Official Magazine of the Denver Bar Association

Wellness Brief: Do Certain Dietary Habits Promote Cancer and Cancer Cell Growth?


Editor’s note: Wellness Brief is a monthly column that will look at all aspects of health and living well, and offer tips on how to bring well-being into your daily life.

If you research scientific literature on commonly eaten foods, you may find some habit-changing information. For example, some of them are said to support the proliferation of cancer and chronic diseases.

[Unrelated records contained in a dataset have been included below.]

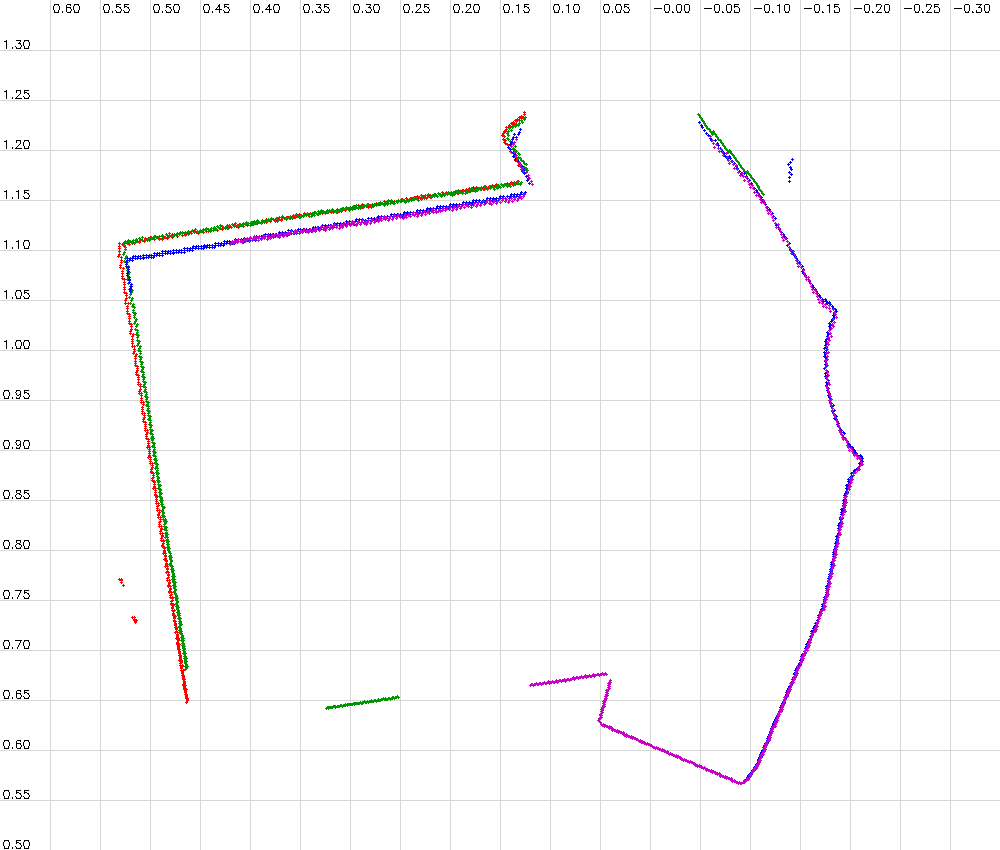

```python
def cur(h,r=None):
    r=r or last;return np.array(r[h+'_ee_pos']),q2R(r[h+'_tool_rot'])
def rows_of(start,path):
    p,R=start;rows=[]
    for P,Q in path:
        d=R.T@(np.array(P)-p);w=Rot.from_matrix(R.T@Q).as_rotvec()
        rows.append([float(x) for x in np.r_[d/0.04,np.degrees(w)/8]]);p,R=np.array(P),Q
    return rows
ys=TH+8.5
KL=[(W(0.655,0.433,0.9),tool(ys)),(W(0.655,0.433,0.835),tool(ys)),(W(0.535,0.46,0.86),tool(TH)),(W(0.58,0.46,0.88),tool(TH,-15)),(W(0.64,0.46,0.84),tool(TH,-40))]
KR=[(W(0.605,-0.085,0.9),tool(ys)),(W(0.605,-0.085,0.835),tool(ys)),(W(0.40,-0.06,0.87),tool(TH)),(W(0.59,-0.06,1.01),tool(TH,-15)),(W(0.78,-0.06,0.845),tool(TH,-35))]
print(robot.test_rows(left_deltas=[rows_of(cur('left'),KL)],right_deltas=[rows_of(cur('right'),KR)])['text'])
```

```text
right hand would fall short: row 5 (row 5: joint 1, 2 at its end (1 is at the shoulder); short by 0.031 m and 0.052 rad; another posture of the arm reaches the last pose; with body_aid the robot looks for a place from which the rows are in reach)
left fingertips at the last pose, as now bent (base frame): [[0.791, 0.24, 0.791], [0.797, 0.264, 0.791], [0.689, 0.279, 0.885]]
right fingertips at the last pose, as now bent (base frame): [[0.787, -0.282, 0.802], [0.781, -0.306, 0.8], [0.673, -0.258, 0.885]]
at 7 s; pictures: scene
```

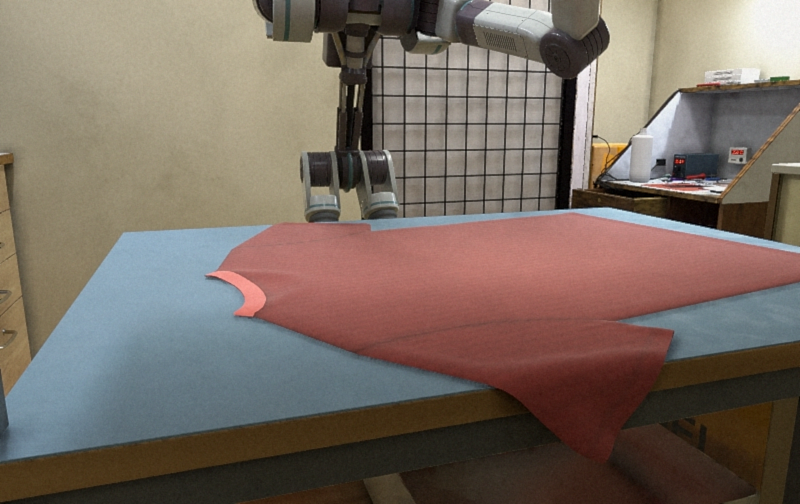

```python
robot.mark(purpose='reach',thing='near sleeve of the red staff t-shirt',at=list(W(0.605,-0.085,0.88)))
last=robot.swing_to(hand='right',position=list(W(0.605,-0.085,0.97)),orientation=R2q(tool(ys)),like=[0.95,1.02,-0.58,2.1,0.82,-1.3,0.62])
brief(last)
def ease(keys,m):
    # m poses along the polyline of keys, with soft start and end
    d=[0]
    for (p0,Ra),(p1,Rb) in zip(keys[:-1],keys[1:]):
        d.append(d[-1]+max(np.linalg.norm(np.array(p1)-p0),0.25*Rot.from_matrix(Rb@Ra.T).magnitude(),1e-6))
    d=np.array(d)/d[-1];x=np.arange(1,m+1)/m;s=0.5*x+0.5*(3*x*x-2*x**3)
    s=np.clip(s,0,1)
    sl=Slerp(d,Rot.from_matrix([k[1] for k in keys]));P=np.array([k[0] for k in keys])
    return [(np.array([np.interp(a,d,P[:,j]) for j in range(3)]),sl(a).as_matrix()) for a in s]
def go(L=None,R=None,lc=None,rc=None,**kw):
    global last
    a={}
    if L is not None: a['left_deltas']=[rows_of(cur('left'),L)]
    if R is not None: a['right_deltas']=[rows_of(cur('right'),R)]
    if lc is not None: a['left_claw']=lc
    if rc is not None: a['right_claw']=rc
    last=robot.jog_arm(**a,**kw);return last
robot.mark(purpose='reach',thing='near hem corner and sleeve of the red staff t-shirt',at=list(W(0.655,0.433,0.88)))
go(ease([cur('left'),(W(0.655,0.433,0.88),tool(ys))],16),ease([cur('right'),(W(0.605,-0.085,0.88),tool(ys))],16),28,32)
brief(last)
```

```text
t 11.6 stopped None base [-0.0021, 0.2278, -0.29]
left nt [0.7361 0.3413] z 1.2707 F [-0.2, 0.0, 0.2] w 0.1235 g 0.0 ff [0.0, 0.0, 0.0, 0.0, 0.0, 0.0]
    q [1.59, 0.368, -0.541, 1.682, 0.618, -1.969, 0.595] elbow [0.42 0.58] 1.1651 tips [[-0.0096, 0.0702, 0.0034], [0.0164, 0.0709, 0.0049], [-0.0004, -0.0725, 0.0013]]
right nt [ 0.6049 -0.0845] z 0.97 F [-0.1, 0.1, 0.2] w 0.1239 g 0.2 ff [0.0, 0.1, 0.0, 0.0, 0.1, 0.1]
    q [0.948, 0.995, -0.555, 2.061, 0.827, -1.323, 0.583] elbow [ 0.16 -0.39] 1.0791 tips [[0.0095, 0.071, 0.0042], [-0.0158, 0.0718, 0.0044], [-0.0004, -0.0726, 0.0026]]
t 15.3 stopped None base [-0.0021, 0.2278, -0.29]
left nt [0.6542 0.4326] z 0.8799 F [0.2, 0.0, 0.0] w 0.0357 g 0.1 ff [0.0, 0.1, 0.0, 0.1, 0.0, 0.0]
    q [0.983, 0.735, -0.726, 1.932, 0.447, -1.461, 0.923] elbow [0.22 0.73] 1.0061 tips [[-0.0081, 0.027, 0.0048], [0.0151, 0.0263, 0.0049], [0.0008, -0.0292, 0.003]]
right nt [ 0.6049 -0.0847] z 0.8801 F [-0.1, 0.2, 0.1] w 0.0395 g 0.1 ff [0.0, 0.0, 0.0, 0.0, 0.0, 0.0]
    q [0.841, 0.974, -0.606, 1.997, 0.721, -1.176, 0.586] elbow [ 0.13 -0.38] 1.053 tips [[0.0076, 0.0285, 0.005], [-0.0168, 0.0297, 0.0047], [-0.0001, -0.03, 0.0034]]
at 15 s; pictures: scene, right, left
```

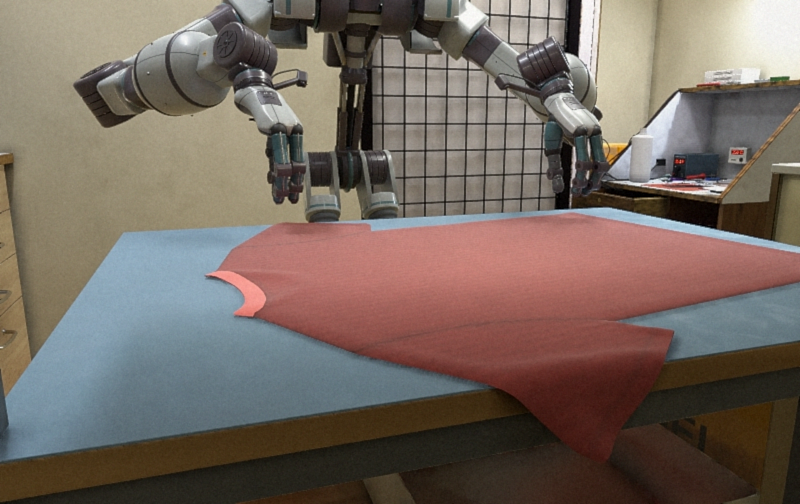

The general notion that diet may influence carcinogenesis is not new nor particularly out of mainstream biomedical thought. Even in 1997, the role that various dietary factors play in the process of carcinogenesis was reviewed by the American Institute for Cancer Research and the World Cancer Research Fund. Based on this extensive review, a series of dietary recommendations for the prevention of cancer was developed. These recommendations suggested that a plant-based diet that minimizes consumption of dairy, red meat and processed meat, and emphasized consumption of a variety of vegetables, fruits and whole-grain cereals, would decrease the risk of a variety of cancers and promote good health.

Could Dairy, Meat and Processed Foods Promote Cancer Cell Growth?

Results from various studies have provided evidence that animal product intake, including dairy, increases the risk of cancer. Last year, I received a certificate in Whole Food, Plant-Based Nutrition from Cornell University. Dr. T. Colin Campbell, a leading cancer researcher, was one of my esteemed professors. He detailed the connection between nutrition and heart disease, diabetes, and cancer. Dr. Campbell found that cancer cell progression can be “promoted” by specific types of protein sources such as milk, protein, casein—and “turned off” by exchanging milk protein with a vegetable source protein.

Further reinforcement for this is evident across the globe, as discovered in “The China Study” by T. Colin Campbell. In countries such as China, Japan and Africa—where historically there is little or no dairy consumed and they ingest a whole food, plant-based diet—cancers, chronic disease and osteoporosis rates are low.

Potential Anti-Carcinogenic Properties of a Whole Food, Plant-Based Diet

The American Institute for Cancer Research and World Cancer Research Fund report found that increasing consumption of vegetables and fruits from approximately 250 to 400 g per day may be associated with a 23% decreased risk of cancer.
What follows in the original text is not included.